The problem with this claim is the same with the second one, i.e., the improper mix of direct and derivative actions. Most of the allegations surrounding corporate governance impact only the shareholder's right, e.g., the right to inspect the books and records and the right to demand the holding of the board meeting. See In re Steinway, 159 NY 250, 252 [1899] ("A stockholder has the right at common law to inspect the books of his corporation at a proper time and place and for a proper purpose"). They shouldn't be pled in tandem with the derivative suit advocating for the cooperative's interest. Therefore, the claim should be dismissed with leave to replead.
Finally, the alleged breach of fiduciary duty in the condo suit is not time-barred, as claimed by defendants. True, plaintiffs only sought monetary judgment in the complaint but "CPLR 213(7) extends the limitations period to six years for 'an action by or on behalf of a corporation against a present or former director, officer or stockholder ... to recover damages for waste or for an injury to property or for an accounting in conjunction therewith'" Grika v McGraw, 55 Mise 3d 1207[A], 2016 NY Slip Op 51878[U], *11 [Sup Ct, NY County 2016], Here, the derivative suit is about recovering damages for possible waste or injury to the cooperative property, so it is timely filed.

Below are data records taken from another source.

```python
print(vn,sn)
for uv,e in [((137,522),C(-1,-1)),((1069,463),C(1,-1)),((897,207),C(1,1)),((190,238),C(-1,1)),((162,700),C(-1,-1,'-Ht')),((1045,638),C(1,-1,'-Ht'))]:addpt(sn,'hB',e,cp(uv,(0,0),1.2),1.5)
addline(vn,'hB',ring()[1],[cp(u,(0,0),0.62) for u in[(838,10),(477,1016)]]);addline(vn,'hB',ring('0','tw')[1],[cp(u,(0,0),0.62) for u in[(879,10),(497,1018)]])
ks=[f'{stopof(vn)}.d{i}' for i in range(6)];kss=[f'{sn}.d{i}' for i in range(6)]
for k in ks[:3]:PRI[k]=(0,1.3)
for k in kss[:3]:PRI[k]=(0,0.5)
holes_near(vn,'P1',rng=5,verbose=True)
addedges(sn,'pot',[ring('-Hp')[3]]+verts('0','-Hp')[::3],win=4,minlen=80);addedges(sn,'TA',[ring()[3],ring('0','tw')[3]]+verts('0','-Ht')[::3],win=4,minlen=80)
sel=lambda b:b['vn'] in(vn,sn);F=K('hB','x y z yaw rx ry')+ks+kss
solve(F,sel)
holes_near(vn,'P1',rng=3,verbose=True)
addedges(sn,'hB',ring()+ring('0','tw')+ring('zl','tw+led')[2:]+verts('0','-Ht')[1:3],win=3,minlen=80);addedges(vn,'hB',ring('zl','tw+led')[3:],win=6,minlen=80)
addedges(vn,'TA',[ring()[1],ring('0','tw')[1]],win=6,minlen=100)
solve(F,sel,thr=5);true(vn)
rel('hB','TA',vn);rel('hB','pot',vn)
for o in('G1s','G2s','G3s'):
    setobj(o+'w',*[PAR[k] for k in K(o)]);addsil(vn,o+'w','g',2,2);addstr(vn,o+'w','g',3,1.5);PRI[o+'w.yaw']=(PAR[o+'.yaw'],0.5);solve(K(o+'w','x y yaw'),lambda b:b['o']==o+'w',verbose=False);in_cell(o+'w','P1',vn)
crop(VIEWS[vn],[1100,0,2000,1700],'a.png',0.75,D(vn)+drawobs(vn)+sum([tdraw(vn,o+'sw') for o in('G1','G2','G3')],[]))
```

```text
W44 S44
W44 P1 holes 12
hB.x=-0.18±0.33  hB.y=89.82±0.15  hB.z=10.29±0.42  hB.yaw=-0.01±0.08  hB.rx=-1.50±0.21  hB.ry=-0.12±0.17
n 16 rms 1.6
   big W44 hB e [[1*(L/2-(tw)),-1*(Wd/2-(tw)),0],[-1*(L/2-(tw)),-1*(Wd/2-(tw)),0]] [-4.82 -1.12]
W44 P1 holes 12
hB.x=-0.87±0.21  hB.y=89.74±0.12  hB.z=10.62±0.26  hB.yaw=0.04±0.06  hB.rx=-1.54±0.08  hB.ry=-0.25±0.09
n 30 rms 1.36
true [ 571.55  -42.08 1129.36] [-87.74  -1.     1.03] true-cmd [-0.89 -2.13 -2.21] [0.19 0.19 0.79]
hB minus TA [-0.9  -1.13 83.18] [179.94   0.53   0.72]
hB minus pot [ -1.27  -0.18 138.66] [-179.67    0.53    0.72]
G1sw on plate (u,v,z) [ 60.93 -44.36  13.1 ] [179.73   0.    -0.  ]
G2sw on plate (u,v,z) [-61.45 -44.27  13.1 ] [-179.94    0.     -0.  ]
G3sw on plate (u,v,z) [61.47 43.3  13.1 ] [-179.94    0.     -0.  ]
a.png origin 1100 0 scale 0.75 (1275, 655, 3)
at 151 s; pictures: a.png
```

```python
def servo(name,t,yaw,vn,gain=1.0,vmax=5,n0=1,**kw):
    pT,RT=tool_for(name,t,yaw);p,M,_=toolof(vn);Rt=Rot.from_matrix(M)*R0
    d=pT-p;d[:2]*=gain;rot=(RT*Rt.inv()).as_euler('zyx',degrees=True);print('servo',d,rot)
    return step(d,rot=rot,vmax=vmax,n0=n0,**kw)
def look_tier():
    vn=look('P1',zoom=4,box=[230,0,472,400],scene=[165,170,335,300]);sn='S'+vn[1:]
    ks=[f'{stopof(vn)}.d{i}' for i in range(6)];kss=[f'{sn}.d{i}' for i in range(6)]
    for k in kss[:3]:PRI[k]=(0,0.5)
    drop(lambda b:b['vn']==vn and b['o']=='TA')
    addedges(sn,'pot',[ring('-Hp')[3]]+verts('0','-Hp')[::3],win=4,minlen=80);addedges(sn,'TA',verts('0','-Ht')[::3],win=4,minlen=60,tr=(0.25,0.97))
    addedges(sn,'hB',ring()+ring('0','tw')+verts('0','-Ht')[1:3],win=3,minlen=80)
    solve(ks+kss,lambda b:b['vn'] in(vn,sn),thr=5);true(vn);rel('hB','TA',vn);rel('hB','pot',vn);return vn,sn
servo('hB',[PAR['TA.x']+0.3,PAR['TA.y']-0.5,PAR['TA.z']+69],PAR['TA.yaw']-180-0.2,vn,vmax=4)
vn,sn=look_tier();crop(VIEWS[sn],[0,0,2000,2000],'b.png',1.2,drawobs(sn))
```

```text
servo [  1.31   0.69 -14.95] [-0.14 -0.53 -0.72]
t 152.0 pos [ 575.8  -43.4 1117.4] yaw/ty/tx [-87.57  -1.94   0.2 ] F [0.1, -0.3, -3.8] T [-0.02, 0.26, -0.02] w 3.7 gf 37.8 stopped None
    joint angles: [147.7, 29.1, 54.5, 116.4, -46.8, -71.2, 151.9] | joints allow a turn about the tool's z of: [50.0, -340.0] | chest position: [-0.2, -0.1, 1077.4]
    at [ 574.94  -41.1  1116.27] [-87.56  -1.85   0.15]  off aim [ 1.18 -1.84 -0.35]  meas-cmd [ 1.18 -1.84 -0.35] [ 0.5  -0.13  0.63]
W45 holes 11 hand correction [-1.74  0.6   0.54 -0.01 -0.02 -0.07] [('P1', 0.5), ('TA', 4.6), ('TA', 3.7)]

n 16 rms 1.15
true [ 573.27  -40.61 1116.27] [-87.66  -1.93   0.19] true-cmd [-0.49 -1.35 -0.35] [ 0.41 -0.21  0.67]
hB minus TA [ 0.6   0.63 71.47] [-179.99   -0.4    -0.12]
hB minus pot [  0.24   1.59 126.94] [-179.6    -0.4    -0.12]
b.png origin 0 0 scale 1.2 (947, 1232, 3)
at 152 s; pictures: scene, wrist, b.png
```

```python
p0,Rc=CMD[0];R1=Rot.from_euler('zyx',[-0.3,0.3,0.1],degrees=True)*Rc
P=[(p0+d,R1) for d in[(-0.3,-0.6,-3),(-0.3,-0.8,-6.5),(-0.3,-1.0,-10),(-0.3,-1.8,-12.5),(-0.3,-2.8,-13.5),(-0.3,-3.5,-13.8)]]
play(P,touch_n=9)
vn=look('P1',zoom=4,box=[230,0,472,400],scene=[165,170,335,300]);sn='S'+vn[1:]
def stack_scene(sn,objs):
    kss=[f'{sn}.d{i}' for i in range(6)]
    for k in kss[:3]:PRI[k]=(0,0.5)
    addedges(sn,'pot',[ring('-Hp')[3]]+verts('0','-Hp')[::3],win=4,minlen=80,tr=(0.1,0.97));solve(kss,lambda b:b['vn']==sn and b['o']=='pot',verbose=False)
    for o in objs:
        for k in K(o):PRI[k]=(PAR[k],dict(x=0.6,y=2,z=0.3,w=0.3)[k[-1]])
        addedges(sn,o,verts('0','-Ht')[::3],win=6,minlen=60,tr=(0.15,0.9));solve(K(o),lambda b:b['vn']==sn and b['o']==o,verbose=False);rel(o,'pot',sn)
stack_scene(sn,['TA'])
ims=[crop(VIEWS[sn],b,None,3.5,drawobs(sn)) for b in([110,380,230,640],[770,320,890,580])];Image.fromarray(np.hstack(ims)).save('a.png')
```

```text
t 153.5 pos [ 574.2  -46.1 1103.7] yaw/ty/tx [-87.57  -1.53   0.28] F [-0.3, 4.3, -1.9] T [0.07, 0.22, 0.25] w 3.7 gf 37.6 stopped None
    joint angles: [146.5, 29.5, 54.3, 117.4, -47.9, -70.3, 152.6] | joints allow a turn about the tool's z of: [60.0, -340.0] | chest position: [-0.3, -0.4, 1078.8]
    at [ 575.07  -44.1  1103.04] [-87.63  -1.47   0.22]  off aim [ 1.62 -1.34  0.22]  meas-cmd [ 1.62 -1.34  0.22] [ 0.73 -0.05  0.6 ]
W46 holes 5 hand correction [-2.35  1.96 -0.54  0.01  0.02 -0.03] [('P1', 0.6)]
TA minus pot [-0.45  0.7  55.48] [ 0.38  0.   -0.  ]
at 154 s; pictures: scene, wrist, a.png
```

Given that the complaint is dismissed with leave to replead, the court need not address the injunctive relief claim since at this stage the court has not assessed the merits of either party's argument. Based on the foregoing, it is hereby
ORDERED that the matter is dismissed against defendants without prejudice and plaintiffs may file an amended pleading with the court's leave consistent with this Decision and Order not more than thirty days following the date of service of this order with notice of entry with defendants being given 20 days to answer or otherwise respond to this complaint not more than twenty days following the filing of such complaint; and it is further
ORDERED that the uploading of such papers to NYSCEF shall constitute proper service of such papers.